Begin by graphing the function and drawing the rectangles.

Next, find the width of each rectangle for the approximation, so

$$\begin{align}\Delta x &= \frac{b-a}{N} \\[0.5em] &= \frac{4-0}{4} \\[0.5em] &= 1.\end{align}$$

To find the height of each start by evaluating the function at \(x_1=1\)

$$\begin{align}f(1) &=-\frac{1}{2}(1)^2+\frac{3}{2}(1)+2 \\[0.5em] &= 3\end{align}$$

Find the height of the rest of the rectangles similarly.

\( f(x) \) | \( -\frac{1}{2}x^2+\frac{3}{2}x+2 \) | \( h \) |

\( f(1) \) | \( -\frac{1}{2}(1)^2+\frac{3}{2}(1)+2 \) | 3 |

\( f(2) \) | \( -\frac{1}{2}(2)^2+\frac{3}{2}(2)+2 \) | 3 |

\( f(3) \) | \( -\frac{1}{2}(3)^2+\frac{3}{2}(3)+2 \) | 2 |

\( f(4) \) | \( -\frac{1}{2}(4)^2+\frac{3}{2}(4)+2 \) | 0 |

Finally, substitute these values into the formula for the right-endpoint approximation, that is

$$\begin{align}R_4 &= (1)(3)+(1)(3)+(1)(2)+(1)(0) \\[0.5em] &= 8.\end{align}$$

This time the approximation gave you an area of 8 rather than the area of 10 you got using the left-endpoint approximation. For contrast, take a look at the right-endpoint approximation with 8 subintervals.

The right-endpoint approximation using 8 subintervals would give you an area of 8.75. In general, the right-endpoint approximation and the left-endpoint approximation will differ!

Unfortunately, you cannot tell which one of the approximations is better because the exact value of the area below the curve is not known. You need further information of the function in order to make a conclusion. You can, however, make better approximations by making partitions with more points.

There is yet another approximation called the **midpoint approximation**. Rather than using endpoints, the midpoint approximation uses the midpoint of each pair of consecutive values of the partition. That is, you use

$$\frac{x_0+x_1}{2}, \frac{x_1+x_2}{2}, ..., \frac{x_{N-1}+x_N}{2}$$

to calculate the height of each rectangle.

Check out the details of this approximation by taking a look into our Forming Riemann Sums article!

- Some figures do not have formulas for finding their area, so an
**approximation**is required. - One common way of approximating areas is to use rectangles.
- The first step to approximating areas is to make a partition of the given interval.
- A partition made of \( N+1 \) values divides the interval into \( N \) subintervals.
- The subintervals do not necessarily have to be of the same length, but it is the most common practice.
- If the subintervals have the same length it can be found using \( \Delta x = \frac{b-a}{N}.\)

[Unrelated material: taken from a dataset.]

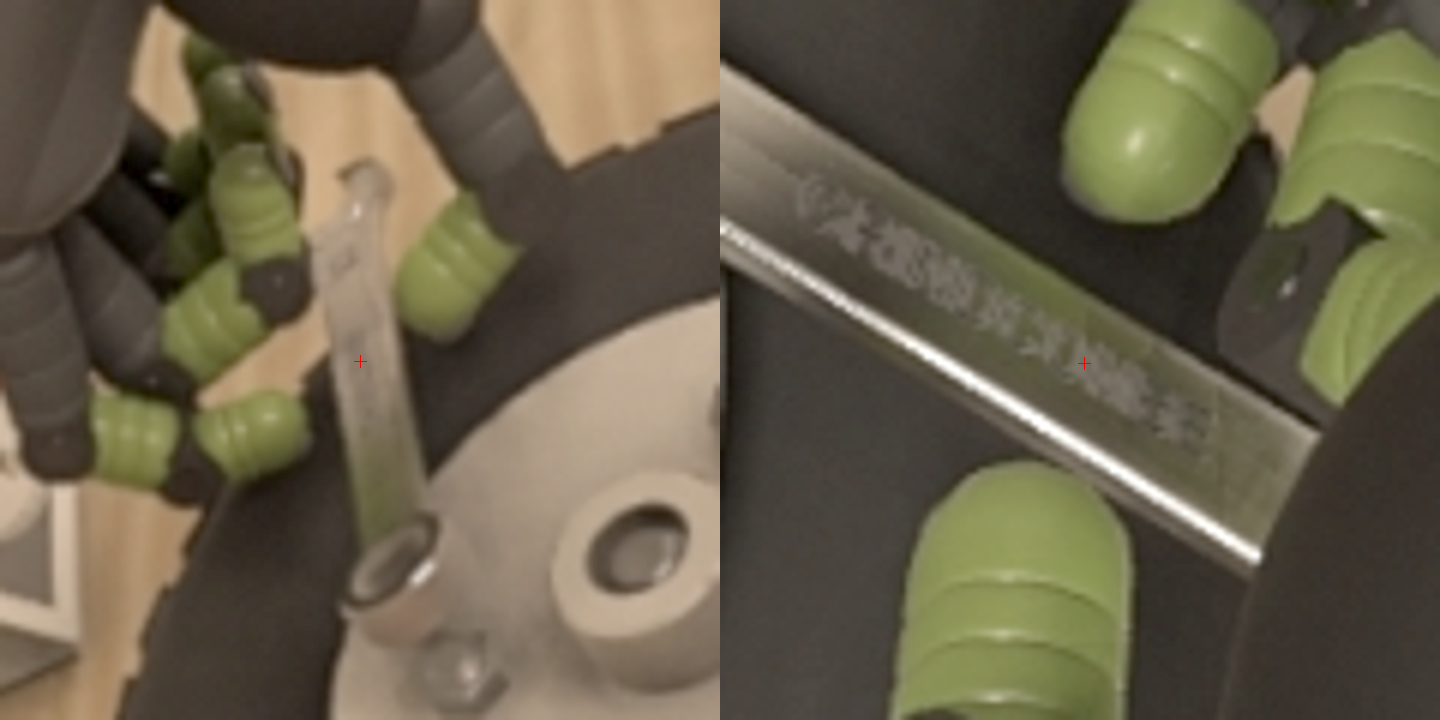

- The first value is also called left-endpoint, while the last is also called right-endpoint.

- When approximating areas using rectangles, two approximations are more commonly used:
- The left-endpoint approximation, which uses the leftmost value of each rectangle to calculate its height.
- The right-endpoint approximation, which uses the rightmost value of each rectangle to calculate is height.

- The area of all the rectangles is added up to give an approximation of the area below the curve. The more rectangles, the better approximation you will get.
- You cannot tell which approximation is better beforehand. You need further information of the function in order to make a conclusion.